During this worldwide and deadly pandemic a fair amount of ink was spilled about how difficult it was to stop working when the normal hours of business operation were finished. I find this kind of hilarious because it’s nearly impossible for me to get anything at all accomplished that takes more than 10 minutes because I absolutely know I will be disturbed at least once during that increment. I spend more time talking people thorough problems they’re trying to solve in completely inane ways during the day than I do working on things that would potentially solve some of those problems ahead of them being dragged to my (virtual or otherwise) desk like the corpse of a murder victim.
That person is dead. You should really be thinking more about burying them before they start to stink than how we could potentially jolt them back to life with a sufficient charge of electricity.
I’m an operations guy at heart despite what my job title may say about being senior guy who cleans up terrible messes or whatever. I wouldn’t say that I run towards the sound of a car accident necessarily but I do chase ambulances just to see what broke and who might be responsible. It’s a terrible habit that I’ve never successfully broken myself of. The one aspect of those situations that I’ve handled better as the years progress is waiting until everyone clears out of the office or until the Slack DMs slow down to 3 per second or so. I’m not going to get anything accomplished while the people who are right up against a hard deadline (sorry!) or the gawkers who read trade magazines are peppering me with (dumb) questions and (well intentioned) ineffectual offers to help out if they can.
Anyway, obvious mockery of self improvement listicle sites aside, I think this guide, which ironically was published before Covid-19 was a virus we are all too familiar with, has a solid list of strategies to avoid feeling like you can never mentally leave work. It was what instigated all of the venting at the beginning of this post in large part because I wish I was better at incorporating straightforward measures towards making work a lesser part of my life. It’s a short and pointed list that avoids all of fellow pandemic kids tactics that more irksome sites lean on especially hard and we could all use a 1100 word break from that.
Category: Work Horrible Work
One of the internal dev servers at work got bitten by this old Jenkins bug that I noticed a month or so because it popped up in the firewall logs. Because this isn’t a production machine and is mainly used as an internal testing server (it’s also running a pmta server which is pretty scary), we just shut it down and disconnected it from the network. I assumed the developers would probably torch the entire machine and start over. They didn’t and I had to find the offending lurkers and rescue this box. I’ll admit that I did it the laziest way: I just installed Sophos and waited for the client to either confirm that I had an admittedly tentative false positive or start crap bombing the cloud console with notifications. The crap bombing commenced about 75 seconds after the client piece was finished installing. It managed to open about 12 cases in our ticketing system before I could even disconnect the network.

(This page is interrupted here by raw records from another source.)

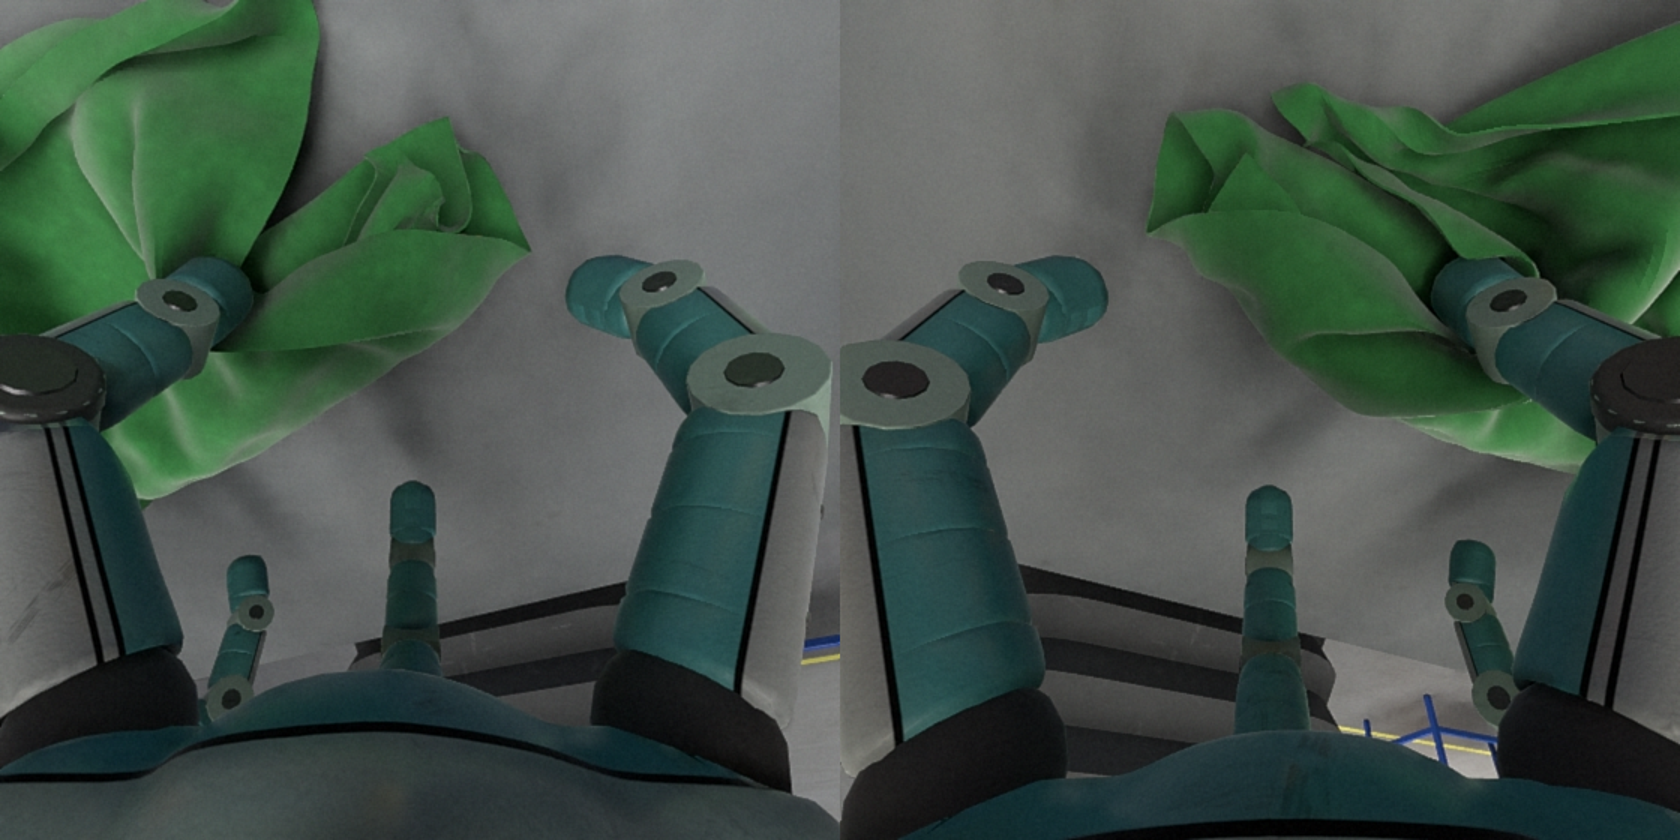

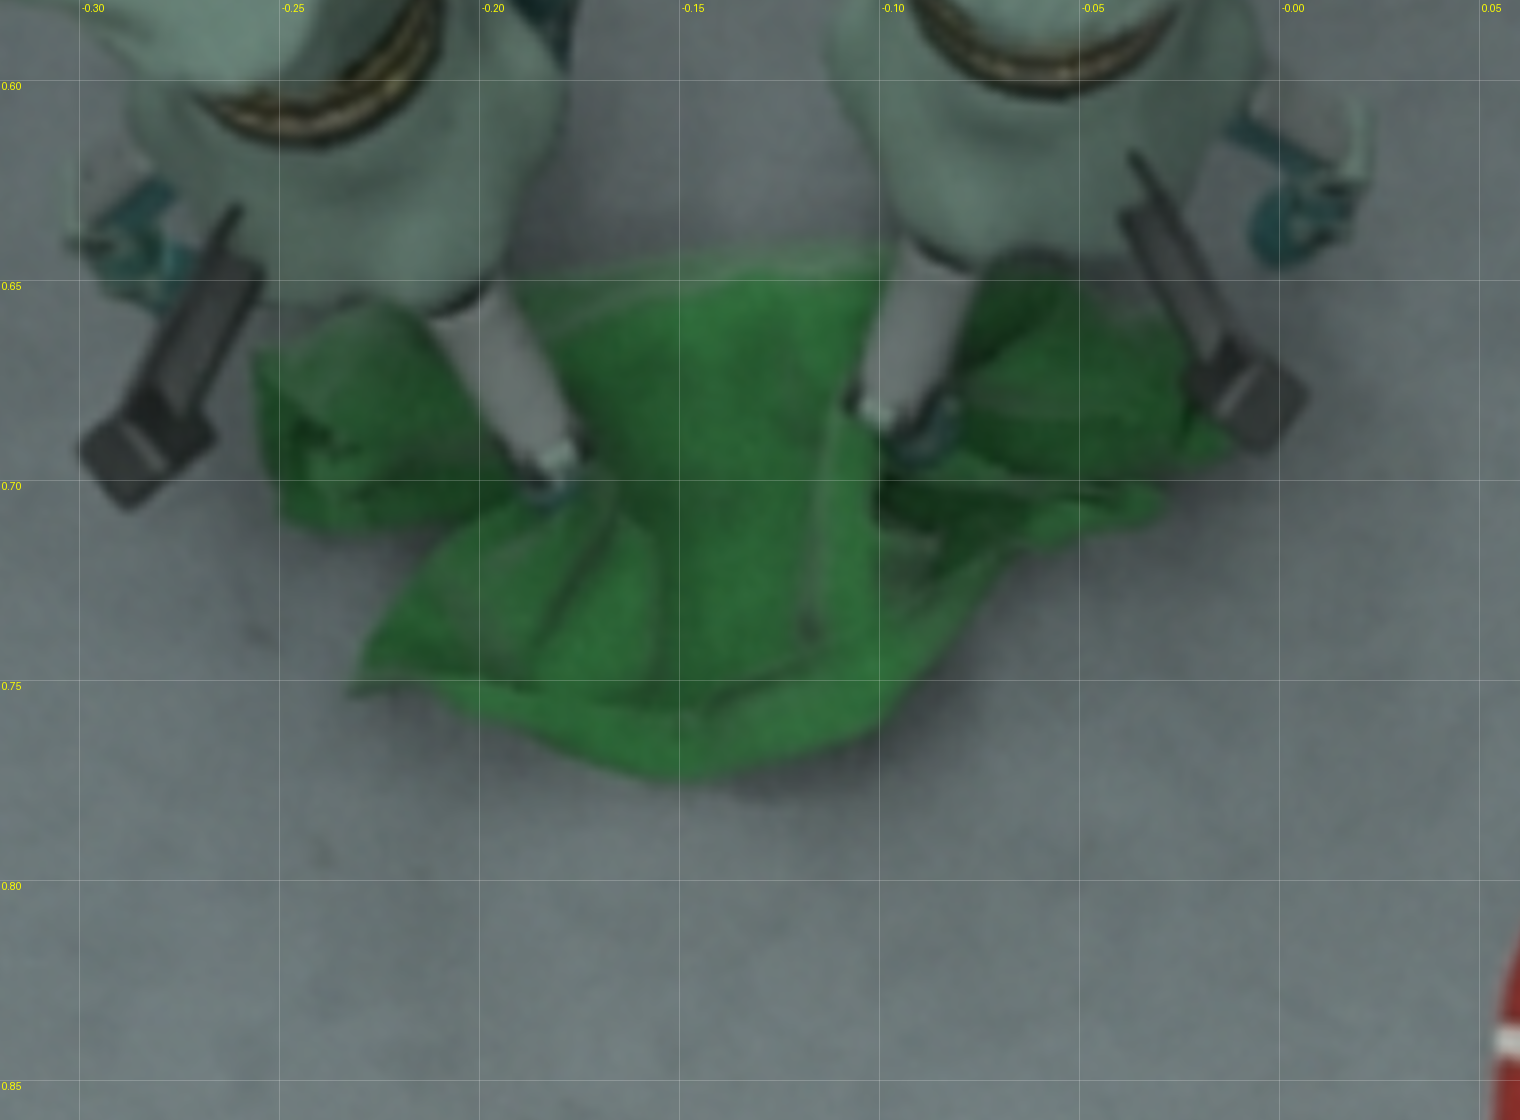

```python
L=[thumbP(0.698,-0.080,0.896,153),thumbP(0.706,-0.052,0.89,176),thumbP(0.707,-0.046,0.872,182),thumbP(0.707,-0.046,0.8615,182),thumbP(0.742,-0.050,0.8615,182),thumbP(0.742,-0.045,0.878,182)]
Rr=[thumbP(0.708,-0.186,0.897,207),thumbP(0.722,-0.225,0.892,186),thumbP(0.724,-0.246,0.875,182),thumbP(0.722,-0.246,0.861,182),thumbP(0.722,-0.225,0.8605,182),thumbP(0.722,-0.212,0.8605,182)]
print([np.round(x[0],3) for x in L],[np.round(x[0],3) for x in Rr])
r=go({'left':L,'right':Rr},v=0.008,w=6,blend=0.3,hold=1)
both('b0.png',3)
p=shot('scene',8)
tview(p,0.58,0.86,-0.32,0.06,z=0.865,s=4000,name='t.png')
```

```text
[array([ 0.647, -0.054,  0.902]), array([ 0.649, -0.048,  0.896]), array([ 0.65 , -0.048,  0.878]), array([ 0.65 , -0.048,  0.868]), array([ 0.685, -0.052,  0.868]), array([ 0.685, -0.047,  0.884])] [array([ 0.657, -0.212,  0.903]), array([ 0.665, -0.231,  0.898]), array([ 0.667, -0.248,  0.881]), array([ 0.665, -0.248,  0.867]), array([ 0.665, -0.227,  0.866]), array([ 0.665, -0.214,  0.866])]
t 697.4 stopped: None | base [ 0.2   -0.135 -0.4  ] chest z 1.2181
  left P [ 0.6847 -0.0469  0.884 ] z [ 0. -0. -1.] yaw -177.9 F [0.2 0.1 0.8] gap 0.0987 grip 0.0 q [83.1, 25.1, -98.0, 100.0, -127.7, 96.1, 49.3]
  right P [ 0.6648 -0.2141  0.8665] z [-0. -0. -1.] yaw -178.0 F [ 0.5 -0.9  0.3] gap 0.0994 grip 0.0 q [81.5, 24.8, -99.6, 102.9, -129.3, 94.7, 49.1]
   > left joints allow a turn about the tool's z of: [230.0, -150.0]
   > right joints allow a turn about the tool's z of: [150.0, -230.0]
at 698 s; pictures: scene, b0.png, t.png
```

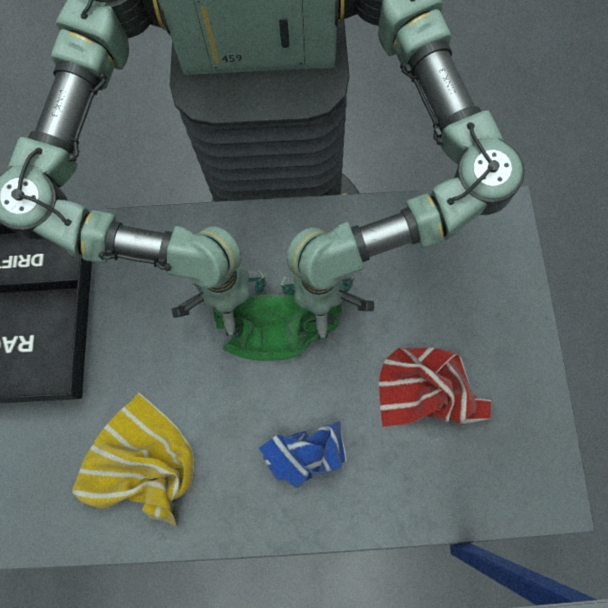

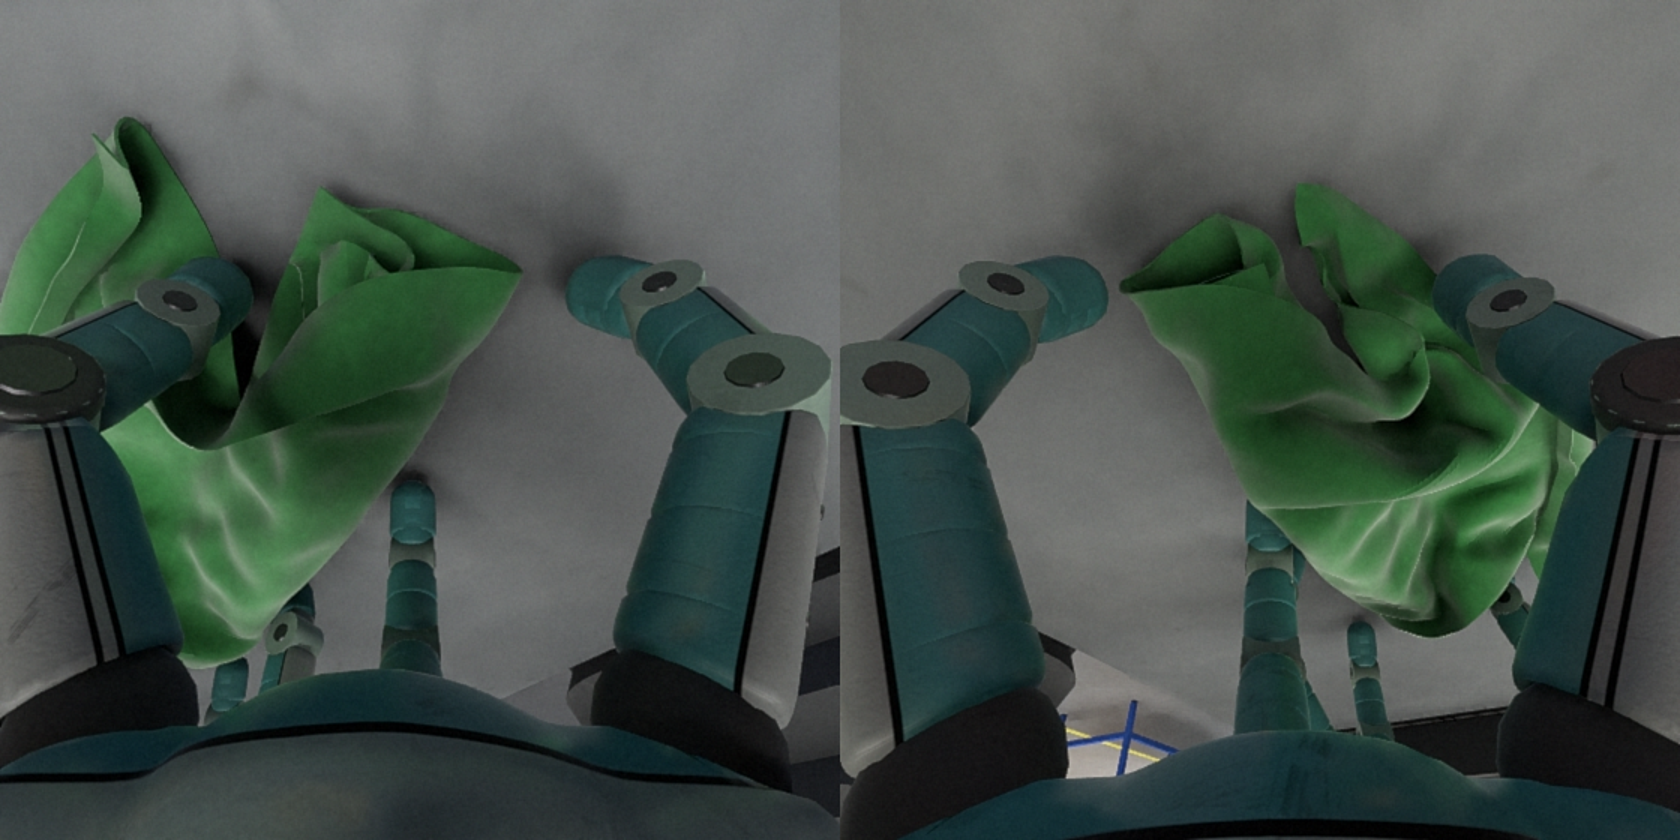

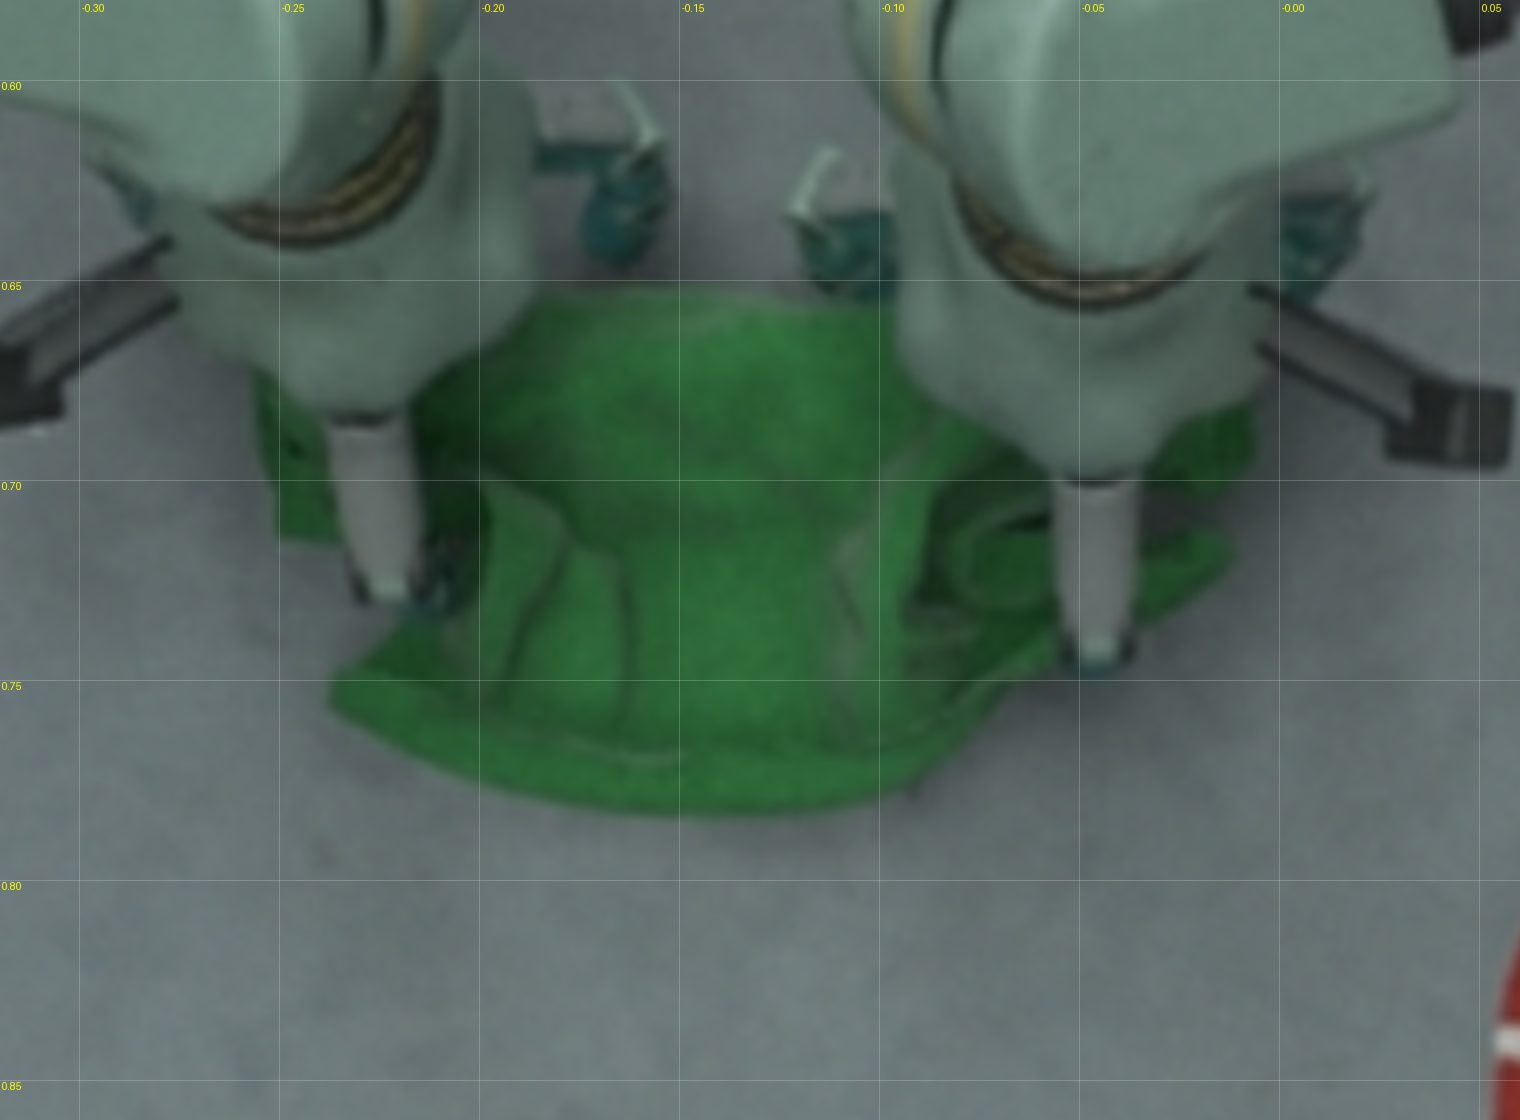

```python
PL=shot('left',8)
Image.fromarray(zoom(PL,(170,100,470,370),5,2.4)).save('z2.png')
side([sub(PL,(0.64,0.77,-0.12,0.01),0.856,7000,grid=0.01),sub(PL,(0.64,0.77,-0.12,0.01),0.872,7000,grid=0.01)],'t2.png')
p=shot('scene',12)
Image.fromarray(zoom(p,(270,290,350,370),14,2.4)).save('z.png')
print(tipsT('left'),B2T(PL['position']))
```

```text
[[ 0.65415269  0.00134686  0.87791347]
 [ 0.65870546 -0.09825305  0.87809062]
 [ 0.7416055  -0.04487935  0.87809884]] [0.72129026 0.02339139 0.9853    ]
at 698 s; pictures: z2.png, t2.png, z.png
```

Once the AV picked up on it I at least knew which file was being obnoxious and could go clobber it and make sure it hadn’t set up any cron jobs to reestablish itself afterwards. The path was something like /tmp/.jenkins/jenkins/-bash. Yup: -bash. It was the end of a pretty long day and it took forever for me to remember how delete a file like this in bash. I hadn’t actually considered that when I first started sawing on it. The remember this idiot from this particular situation is that bash assumed everything that begins with a hyphen is going to be an argument. I futzed around with quotation marks and backticks for a while and got nowhere but frustrated. The oddly easy answer was this: rm -v — -bash. That didn’t come from memory or anything like that but a frustrating round of trying to google up a solution with every query I could think of that didn’t actually use a hyphen which becomes an exclusion argument for that search. So, the short story is that everything after the double hyphen becomes a filename that bash no longer cares about evaluating. In retrospect, I probably should have renamed it and taken a look at what it was actually doing. It was the end of a long day though so I just nuked it from ssh. It was the only way to be sure. Actually, I wasn’t ever sure so I yanked the network again and kicked off an AV scan before I left. A learning experience, yet again, that wasn’t a whole lotta fun especially when my load average is above 4 on an already aging server that I apparently need to preserve.